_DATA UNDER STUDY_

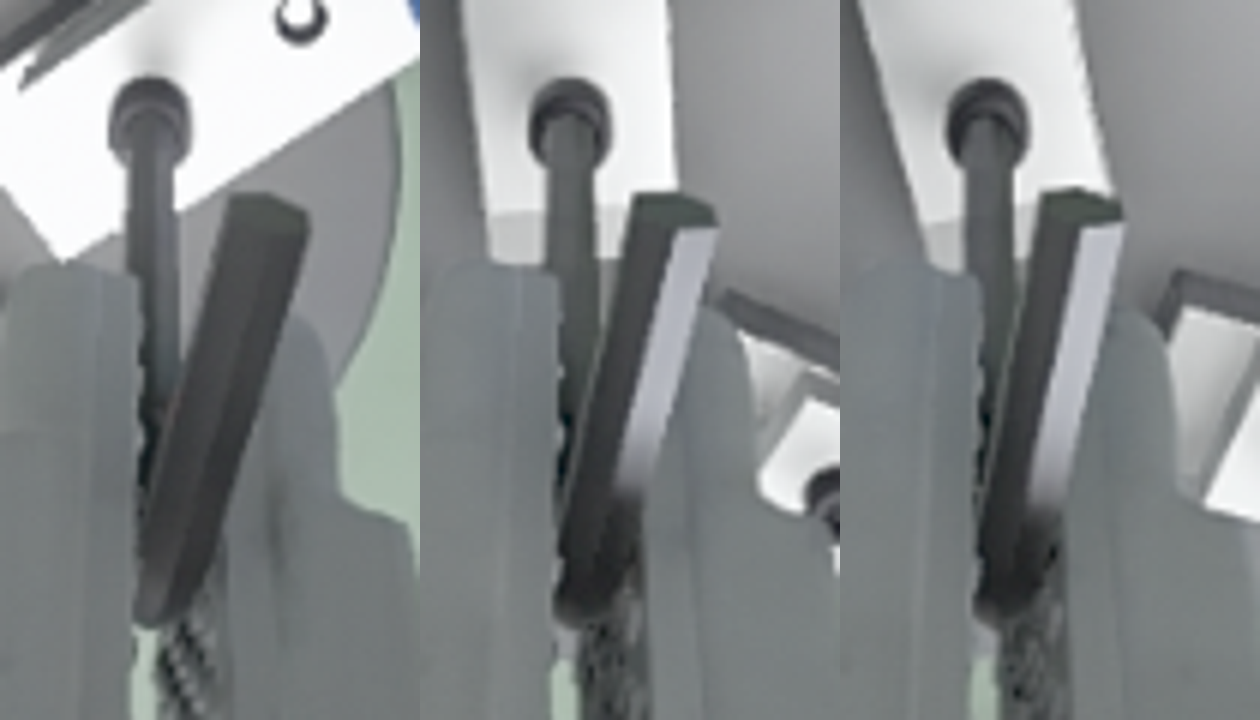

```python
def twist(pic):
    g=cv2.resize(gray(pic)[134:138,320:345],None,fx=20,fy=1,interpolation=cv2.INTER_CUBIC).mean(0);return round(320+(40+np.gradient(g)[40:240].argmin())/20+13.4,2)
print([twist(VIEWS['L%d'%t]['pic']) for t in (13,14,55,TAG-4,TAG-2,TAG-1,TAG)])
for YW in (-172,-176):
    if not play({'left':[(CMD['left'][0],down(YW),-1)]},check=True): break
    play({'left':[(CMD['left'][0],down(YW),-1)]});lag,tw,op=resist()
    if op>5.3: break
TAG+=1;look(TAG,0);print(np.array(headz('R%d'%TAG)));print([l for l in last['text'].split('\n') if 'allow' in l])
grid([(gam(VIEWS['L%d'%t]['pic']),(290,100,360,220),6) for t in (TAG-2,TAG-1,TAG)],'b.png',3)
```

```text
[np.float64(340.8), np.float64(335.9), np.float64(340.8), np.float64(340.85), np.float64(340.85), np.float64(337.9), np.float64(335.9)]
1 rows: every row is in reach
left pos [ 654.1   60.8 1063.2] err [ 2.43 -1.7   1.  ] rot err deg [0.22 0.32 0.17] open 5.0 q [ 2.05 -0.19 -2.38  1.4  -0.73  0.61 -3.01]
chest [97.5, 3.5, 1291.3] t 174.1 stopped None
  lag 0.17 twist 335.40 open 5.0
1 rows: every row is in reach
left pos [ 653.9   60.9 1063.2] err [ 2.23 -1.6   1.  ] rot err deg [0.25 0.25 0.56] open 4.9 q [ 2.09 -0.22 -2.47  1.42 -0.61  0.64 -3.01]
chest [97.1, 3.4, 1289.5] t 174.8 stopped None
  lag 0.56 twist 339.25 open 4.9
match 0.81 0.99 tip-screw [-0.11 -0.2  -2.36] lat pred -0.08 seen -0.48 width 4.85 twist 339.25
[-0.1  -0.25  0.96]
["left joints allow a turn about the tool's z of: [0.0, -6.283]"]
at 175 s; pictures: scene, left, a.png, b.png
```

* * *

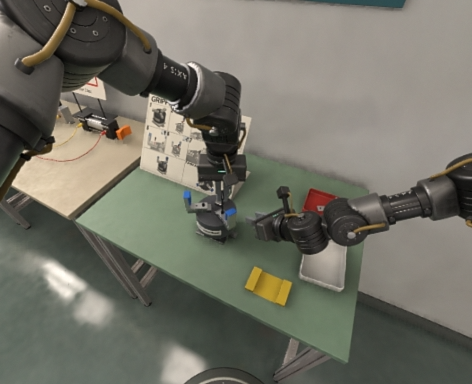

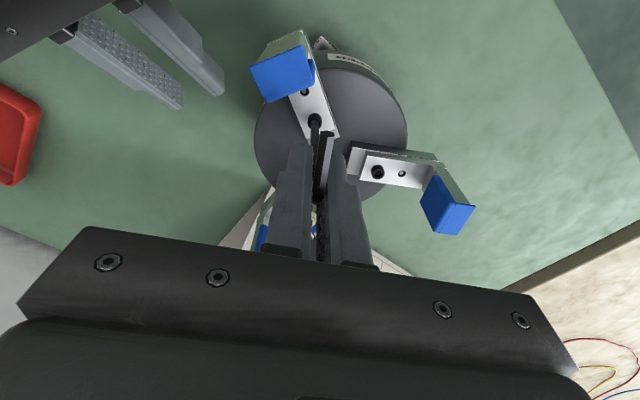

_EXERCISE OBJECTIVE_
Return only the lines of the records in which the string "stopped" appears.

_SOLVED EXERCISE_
chest [97.5, 3.5, 1291.3] t 174.1 stopped None
chest [97.1, 3.4, 1289.5] t 174.8 stopped None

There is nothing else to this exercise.